Sète, 28 janvier 1917 – Mathilde à Jean

Villa de Suède le 28 Janvier 1917 

Mon aimé, 

Un petit mot ce matin avant de descendre au temple car je ne t’ai pas écrit hier. Descendue de bonne heure pour aller montrer à Berthe notre appartement que je n’ai pu lui monter n’ayant pu trouver les clés à l’endroit indiqué.
Ns avons fini l’après-midi chez tante Jenny [Scheydt] toujours le major Bec[1] bien interessant mais lorsqu’il a entrepris ses idées sur la guerre à venir je n’ai pas voulu entendre. Oui cela a bien le sentiment que cela va être pire que tout et le cœur fait mal.
Il faisait hier un temps de chien, des sommes rentrées et la nuit venue glacée sous des déluges d’eau et aujourd’hui il en est de même.
J’ai accepté pour aujourd’hui à déjeuner chez Mme Néri [née Jeanne Jalabert] son mari [Néri Julien] est mieux, mais ça ne va tout de même pas.
Suzanne Egg [née Schwebel] a du arriver hier. Je veux aussi aller la voir et peut-être veiller chez Mme Thomas-Mazel si sa pauvre fille n’a personne sous la main. Nous l’avons vue aussi hier bien désemparée.
Tout est triste lamentablement.
J’ai prtant bien des sujets de bénir Dieu.
Hier matin la visite de la belle-sœur de Mari [?], retour de Valenciennes avec ses trois gosses. Pauvres petits, tout les ahurit, les chiens, ils en ont peur, ils ne savent pas ce que c’est, on n’en voit plus là-bas. Cette femme pense qu’on ne les aura jamais par les armes ces [mot illisible] là. Ils sont bien les vainqueurs dit elle jusqu’à présent, mais par la famine c’est possible. Tout manque là-bas ; ils n’avaient plus que du riz comme nourriture, parfois quelques haricots, deux sous de lait par jour pr nourrir les enfants, pas d’éclairage. Mais du charbon plus que nous qui commençons à bien en manquer.
A Paris on gèle parait-il, il fait 10 degrés au dessous et peu de charbon. Et la guerre, la guerre. N’as-tu pas froid. Mais tant que tu peux faire du feu de bois. Que cela dure.
Je t’envoie mes tendresses.
Ta maman
            Rien de toi hier.


 
Théophile Bec
  
Théophile Bec est né le 24 décembre 1868 à Albi (Tarn) de François Bec (1825-1888), domestique, et de son épouse Rose Viguier (1835-1894).
Il accomplit une période de 4 mois d’exercices militaires de novembre 1890 à mars 1891, mais étant fils unique de veuve, il est dispensé du service et il passe dans la réserve en 1895 en tant que médecin aide-major de 2ème classe.
Il s’installe comme médecin à Bourgnounac (actuellement Mirandol-Bourgnounac, dans le Tarn), commune qui compte alors environ 2000 habitants. Le choix de cette bourgade ne s’est pas fait par hasard : sa famille était originaire de Pont-de-Cirou, un hameau à quelques kilomètres.
Le docteur Bec devient maire de Bourgnounac en 1898, alors qu’il n’a même pas encore ses trente ans. Il le restera jusqu’en 1908.
Il se marie le 25 septembre 1900, avec Alida Marie Pauline Ferret, 23 ans, dont le père est pharmacien à Albi.
Bec est mobilisé le 2 août 1914 au 342ème R.I. en tant que médecin aide-major.
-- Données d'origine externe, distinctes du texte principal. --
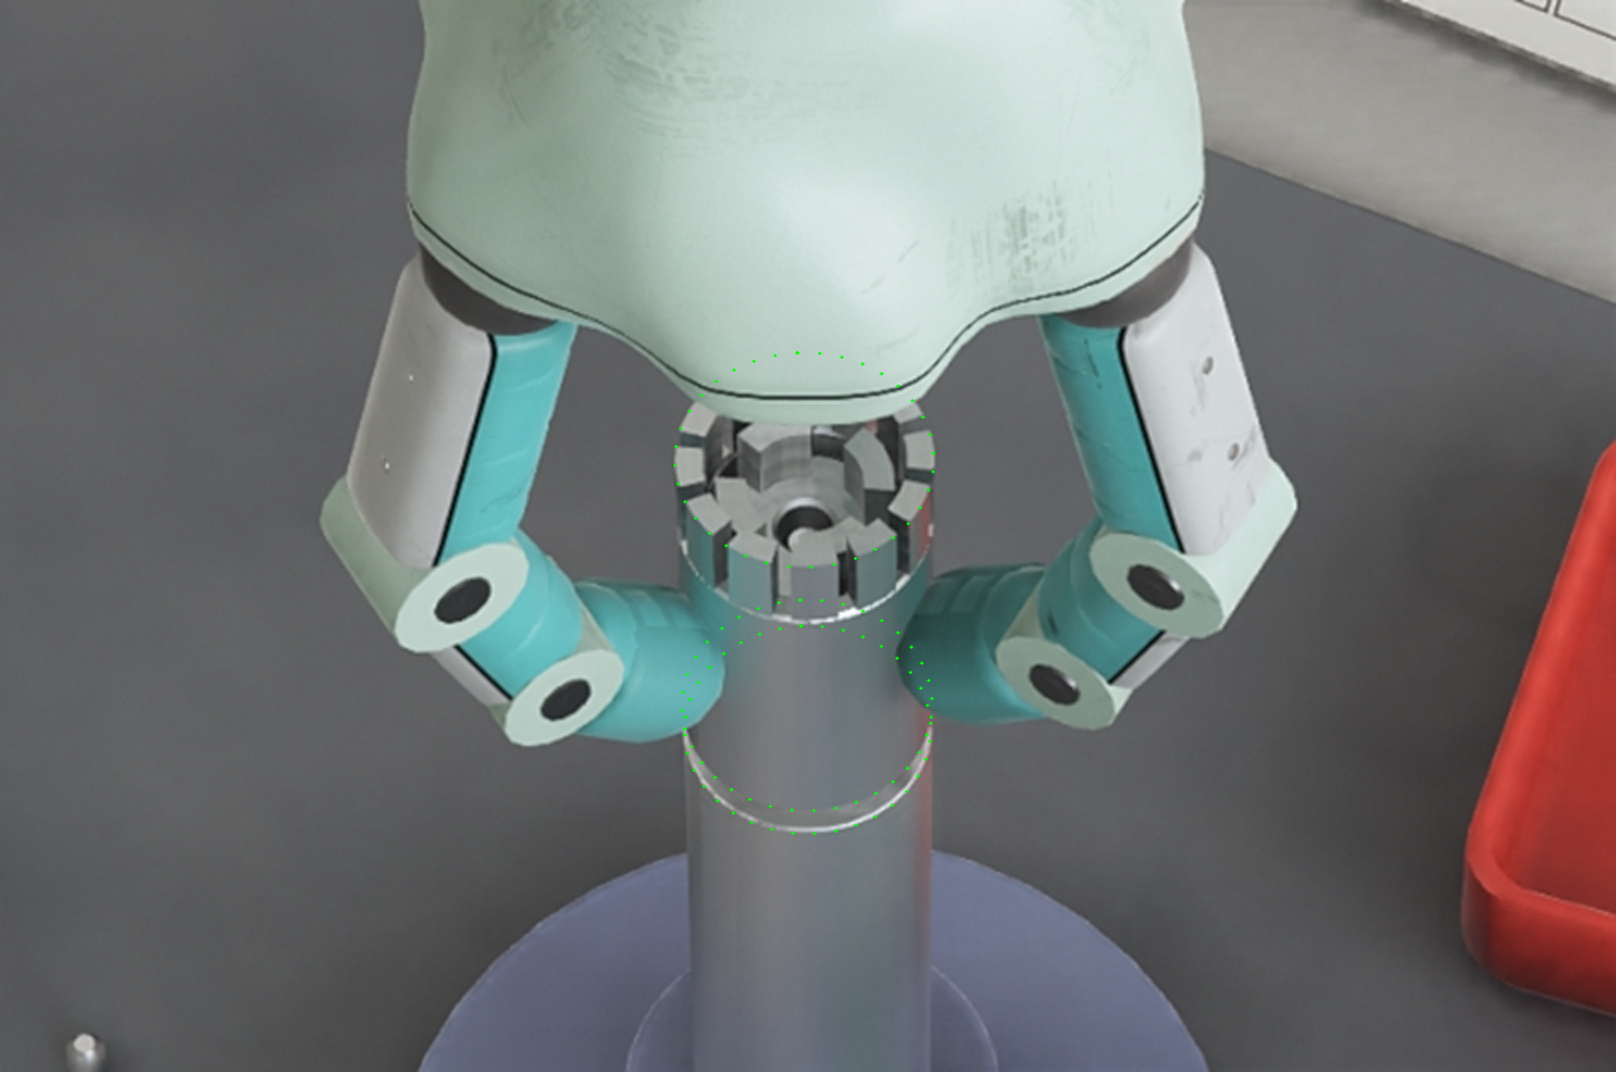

Le 20 août, le JMO du régiment mentionne la disparition de tout un groupe médical « médecin-major Jouffreau, médecin aide-major Bec, médecins-auxiliaires et infirmiers ». Les circonstances précises de leur disparition sont inexpliquées. « Tout porte à croire, dit le JMO, que personnel et matériel qui avaient quitté leur poste à l’Ouest de Bisping avant le repli du Régt, doivent leur disparition à une fausse direction prise ».
C’est dans ces circonstances que Théophile Bec est fait prisonnier. L’article 9 de la convention de Genève stipulant que les membres du service de santé ne pouvaient être traités en tant que prisonniers de guerre, il est rapatrié le 18 juillet 1915, et affecté au centre d’instruction des mitrailleurs à Frontignan (Hérault) le 27 août suivant.
Quelques mois plus tard, le 20 février 1916, Charles Martin, maire de Montirat, commune située à 7 km de Bourgnounac, communique aux membres de son conseil municipal la demande qu’il adresse au ministre de la guerre : La commune de Montirat étant la plus éloignée de Carmaux souffre beaucoup pour cause d'insuffisance de docteurs, les indigents en sont même totalement privés. Il serait donc urgent de demander à M. le ministre de la Guerre de vouloir bien renvoyer à Bourgnounac le docteur Bec qui est en ce moment mobilisé et affecté à Frontignan (Hérault).
Cette demande n’est visiblement pas prise en considération, puisque qu’un an plus tard, le 28 janvier 1917, le major Bec est toujours à Frontignan, comme en atteste cette lettre de Mathilde à son fils. Bien que ce soit la seule mention de Bec dans la correspondance, il avait visiblement déjà rencontré Mathilde et sa cousine Jenny Scheydt, et Mathilde avait parlé de lui à son fils, comme en atteste la formulation de la lettre « toujours le major Bec bien intéressant ».
Jenny Scheydt (1861-1943) était la belle-sœur d’Ernest Scheydt (1858-1929) lui-même médecin, et qui avait, comme Bec, été maire de sa commune (Sète, à 8 km de Frontignan). C’est sans doute par ce concours de circonstances que Mathilde, qui voyait fréquemment sa cousine, a rencontré le major Bec.
Théodore Bec décède à Albin le 28 février 1855, à l’âge de 86 ans.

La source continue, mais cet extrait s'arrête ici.